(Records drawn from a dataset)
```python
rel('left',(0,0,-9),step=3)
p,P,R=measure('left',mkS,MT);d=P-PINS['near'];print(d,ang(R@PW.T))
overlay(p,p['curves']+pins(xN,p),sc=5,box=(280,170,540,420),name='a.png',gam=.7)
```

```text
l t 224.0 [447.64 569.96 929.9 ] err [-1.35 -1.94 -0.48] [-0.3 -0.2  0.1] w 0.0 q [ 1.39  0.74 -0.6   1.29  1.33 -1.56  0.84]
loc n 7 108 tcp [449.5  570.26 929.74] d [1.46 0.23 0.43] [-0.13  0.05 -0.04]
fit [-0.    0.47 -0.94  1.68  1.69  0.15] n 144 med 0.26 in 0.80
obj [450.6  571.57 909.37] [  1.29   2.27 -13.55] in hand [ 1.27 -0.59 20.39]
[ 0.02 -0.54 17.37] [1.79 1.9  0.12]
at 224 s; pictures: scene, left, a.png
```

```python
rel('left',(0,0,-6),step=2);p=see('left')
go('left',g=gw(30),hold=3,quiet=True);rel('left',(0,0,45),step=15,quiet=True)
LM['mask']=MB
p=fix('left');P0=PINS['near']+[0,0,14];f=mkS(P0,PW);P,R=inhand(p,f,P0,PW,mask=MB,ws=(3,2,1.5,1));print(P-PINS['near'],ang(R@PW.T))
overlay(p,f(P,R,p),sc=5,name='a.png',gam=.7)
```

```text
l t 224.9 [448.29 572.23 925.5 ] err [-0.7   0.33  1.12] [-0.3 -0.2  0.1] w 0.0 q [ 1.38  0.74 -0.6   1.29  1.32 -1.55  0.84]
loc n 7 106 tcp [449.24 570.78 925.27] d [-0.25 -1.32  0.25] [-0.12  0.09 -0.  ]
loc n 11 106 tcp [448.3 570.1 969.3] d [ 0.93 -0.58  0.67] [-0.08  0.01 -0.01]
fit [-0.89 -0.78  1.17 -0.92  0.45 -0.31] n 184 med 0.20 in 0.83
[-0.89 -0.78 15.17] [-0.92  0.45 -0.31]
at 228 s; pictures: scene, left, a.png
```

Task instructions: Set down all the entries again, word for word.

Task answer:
```python
rel('left',(0,0,-9),step=3)
p,P,R=measure('left',mkS,MT);d=P-PINS['near'];print(d,ang(R@PW.T))
overlay(p,p['curves']+pins(xN,p),sc=5,box=(280,170,540,420),name='a.png',gam=.7)
```

```text
l t 224.0 [447.64 569.96 929.9 ] err [-1.35 -1.94 -0.48] [-0.3 -0.2  0.1] w 0.0 q [ 1.39  0.74 -0.6   1.29  1.33 -1.56  0.84]
loc n 7 108 tcp [449.5  570.26 929.74] d [1.46 0.23 0.43] [-0.13  0.05 -0.04]
fit [-0.    0.47 -0.94  1.68  1.69  0.15] n 144 med 0.26 in 0.80
obj [450.6  571.57 909.37] [  1.29   2.27 -13.55] in hand [ 1.27 -0.59 20.39]
[ 0.02 -0.54 17.37] [1.79 1.9  0.12]
at 224 s; pictures: scene, left, a.png
```

```python
rel('left',(0,0,-6),step=2);p=see('left')
go('left',g=gw(30),hold=3,quiet=True);rel('left',(0,0,45),step=15,quiet=True)
LM['mask']=MB
p=fix('left');P0=PINS['near']+[0,0,14];f=mkS(P0,PW);P,R=inhand(p,f,P0,PW,mask=MB,ws=(3,2,1.5,1));print(P-PINS['near'],ang(R@PW.T))
overlay(p,f(P,R,p),sc=5,name='a.png',gam=.7)
```

```text
l t 224.9 [448.29 572.23 925.5 ] err [-0.7   0.33  1.12] [-0.3 -0.2  0.1] w 0.0 q [ 1.38  0.74 -0.6   1.29  1.32 -1.55  0.84]
loc n 7 106 tcp [449.24 570.78 925.27] d [-0.25 -1.32  0.25] [-0.12  0.09 -0.  ]
loc n 11 106 tcp [448.3 570.1 969.3] d [ 0.93 -0.58  0.67] [-0.08  0.01 -0.01]
fit [-0.89 -0.78  1.17 -0.92  0.45 -0.31] n 184 med 0.20 in 0.83
[-0.89 -0.78 15.17] [-0.92  0.45 -0.31]
at 228 s; pictures: scene, left, a.png
```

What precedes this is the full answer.